Implicit reconstruction of ESDF (Euclidean Signed Distance Field) involves training a neural network to regress the signed distance from any point to the nearest obstacle, which has the advantages of lightweight storage and continuous querying. However, existing algorithms usually rely on conflicting raw observations as training data, resulting in poor map performance. In this paper, we propose LGSDF, an ESDF continual Global learning algorithm aided by Local updating. At the front end, axis-aligned grids are dynamically updated by pre-processed sensor observations, where incremental fusion alleviates estimation error caused by limited viewing directions. At the back end, a randomly initialized implicit ESDF neural network performs continual self-supervised learning guided by these grids to generate smooth and continuous maps. The results on multiple scenes show that LGSDF can construct more accurate ESDF maps and meshes compared with SOTA (State Of The Art) explicit and implicit mapping algorithms. The source code of LGSDF is publicly available at https://github.com/BIT-DYN/LGSDF.

Figures (11)

• Figure 1: The demonstration of zero-level set meshes of ESDF constructed by different strategies. Explicit mapping dynamically updates signed distances within the discrete grids and thus has limited resolution and is not predictive for unobserved regions. Implicit mapping regresses the SDF using a simple MLP, but often causes scene distortion due to conflicting training data. In contrast to these, LGSDF reconstructs a continuous, smooth map with sharp object boundaries.
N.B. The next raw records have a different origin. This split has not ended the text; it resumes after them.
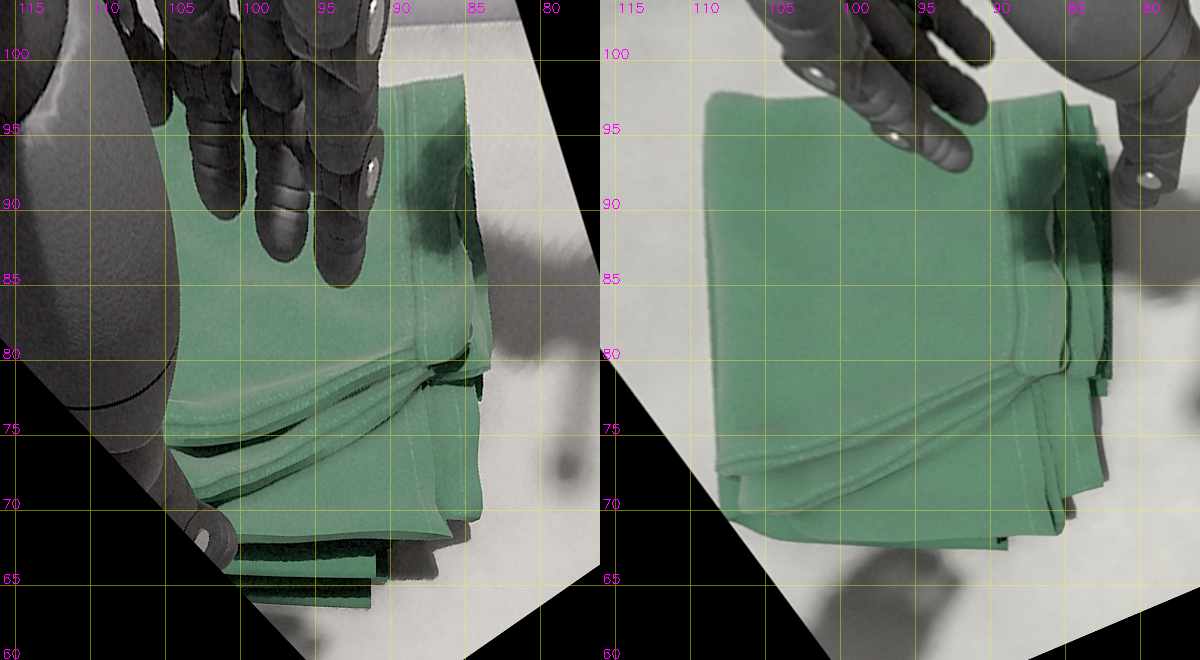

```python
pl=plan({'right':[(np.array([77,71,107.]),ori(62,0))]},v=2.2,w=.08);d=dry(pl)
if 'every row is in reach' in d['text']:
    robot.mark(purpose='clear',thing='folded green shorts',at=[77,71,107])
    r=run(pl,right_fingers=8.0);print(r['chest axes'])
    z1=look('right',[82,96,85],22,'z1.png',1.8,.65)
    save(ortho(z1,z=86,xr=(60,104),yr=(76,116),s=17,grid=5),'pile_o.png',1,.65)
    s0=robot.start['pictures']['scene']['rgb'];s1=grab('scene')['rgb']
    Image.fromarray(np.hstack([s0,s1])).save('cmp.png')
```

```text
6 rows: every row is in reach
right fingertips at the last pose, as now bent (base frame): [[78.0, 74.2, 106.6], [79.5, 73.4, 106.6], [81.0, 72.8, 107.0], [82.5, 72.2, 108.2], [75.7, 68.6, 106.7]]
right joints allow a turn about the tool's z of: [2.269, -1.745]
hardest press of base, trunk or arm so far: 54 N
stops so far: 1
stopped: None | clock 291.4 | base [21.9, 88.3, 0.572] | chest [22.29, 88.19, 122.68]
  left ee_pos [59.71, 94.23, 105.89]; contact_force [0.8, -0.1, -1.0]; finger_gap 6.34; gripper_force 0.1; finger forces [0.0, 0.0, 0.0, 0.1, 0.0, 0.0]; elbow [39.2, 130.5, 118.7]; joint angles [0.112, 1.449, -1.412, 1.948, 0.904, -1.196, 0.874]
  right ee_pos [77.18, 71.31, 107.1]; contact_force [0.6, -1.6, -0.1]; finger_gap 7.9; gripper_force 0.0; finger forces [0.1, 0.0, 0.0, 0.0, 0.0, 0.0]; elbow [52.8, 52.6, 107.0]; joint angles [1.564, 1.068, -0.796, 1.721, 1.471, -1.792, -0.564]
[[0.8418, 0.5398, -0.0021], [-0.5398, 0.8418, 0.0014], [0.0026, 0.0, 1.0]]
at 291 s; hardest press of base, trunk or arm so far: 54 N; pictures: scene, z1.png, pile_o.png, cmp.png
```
• Figure 2: The framework of LGSDF consists of three main modules: Active Sampling, Local Updating and Global Learning. With the continuous input of the posed depth images flow, the implicit ESDF neural network gradually recovers the full SDF of the observed scene through self-supervised continual learning.
• Figure 3: Active pixel sampling. The irregularity ${\xi}_{b}$ of each block is inferred from the depth image $\mathbb{D}$ and the normal rendering image $\mathbb{N}$ to allocate more sample pixels in more complex regions.
• Figure 4: There are differences in the approximate distances of the same query point in different frames. If these conflicting data are fed directly into the network, the performance of the implicit map will be affected.
• Figure 5: An example of selecting training grids. Left: The current awareness of the scene. Right: The selected grids for training. The Currently updated grids and the sampled historically updated grids guarantee good plasticity and stability of the network, respectively.